Mike Robinson, LC Communication Studies Professor~
Joining a superhero team offers tremendous advantages. Membership has its privileges, after all. Unless you’re a Wayne or a Stark, where else are you going to get access to a supersonic jet or high tech crime scanners?
What better way is there to learn about your powers and abilities than a session in the Danger Room at Charles Xavier’s Mansion? Despite the improved access to resources and training, superhero teams also cause a lot of problems that the aspiring superhero needs to deal with.
Calls at all hours of the day and night: Most superheroes already live two hectic lives, one normal and the other paranormal. If that doesn’t complicate your scheduling enough, then wait until you join a team. Some responsibilities are set up in advance. The Avengers have their weekly meetings. The Justice League will need you to sit down for a stretch on monitor duty every so often. This regularity is deceptive though. Supervillains strike when least expected. If the Masters of Evil attack or Starro the Conqueror starts controlling minds by the thousands, then you have to get up and go answer the call at any time day or night. Or you at least have to provide a reasonable excuse—“oh, sorry guys, I really want to fight alien starfish tonight, but I’ve got to cram for this exam.”
Drama, drama, drama: As noted above, the demands of balancing a normal life are tricky for most costumed crusaders. This is particularly true when it comes to dating. A good superhero should have at least one great romance going with some amazingly attractive person in their real life. A team exposes that hero to a group composed entirely of impossibly fit heart-throbs in skin tight outfits. Temptation abounds. And don’t for a minute think that these people aren’t attracted to each other, which further complicates it all. Most superhero teams are soap operas of burning passions and unrequited desires. Do you really want to get into the middle of that?
Their problems become your problems: Hey, you’re a successful superhero. You’ve got your own rogues’ gallery of foes to deal with. But when a Red Skull or a Baron Zemo wants to wipe out Captain America and all the red, white and blue things that patriot loves, that villain isn’t going to walk past you because you haven’t met before.

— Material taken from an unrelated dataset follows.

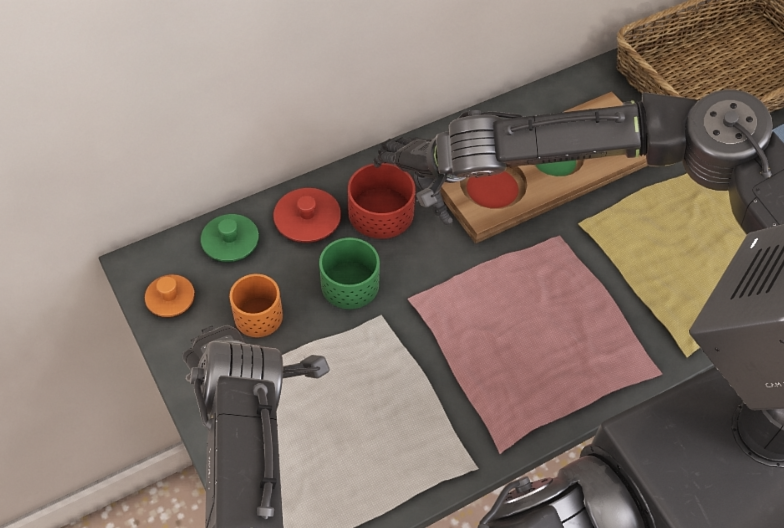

The inevitable jerk: Remember your annoying co-worker from your first retail job? Remember that person in the dorm that nobody could get along with? Most teams have at least one member just like that. Moondragon or Quicksilver suffers no fools and to them pretty much everyone else is foolish. They’re easy to spot but not so easily avoided. But there are other kinds of jerks too. Wolverine seems cool, but only if you’re masochistic enough to put up with the guy. Oh look, Wolverine is mad and threatening the team leader with his claws (again)! Oh wow, Wolverine is hitting on your love interest right in front of you (again)! Oh great, now Wolverine has taken all the beers in the fridge and is riding off on your motorcycle to brood somewhere (again)! He’s the best there is at what he does and what he does is not give a crap about anybody else, because he’s such a self-interest maverick and is so conflicted. Whatever! He’s such a jerk!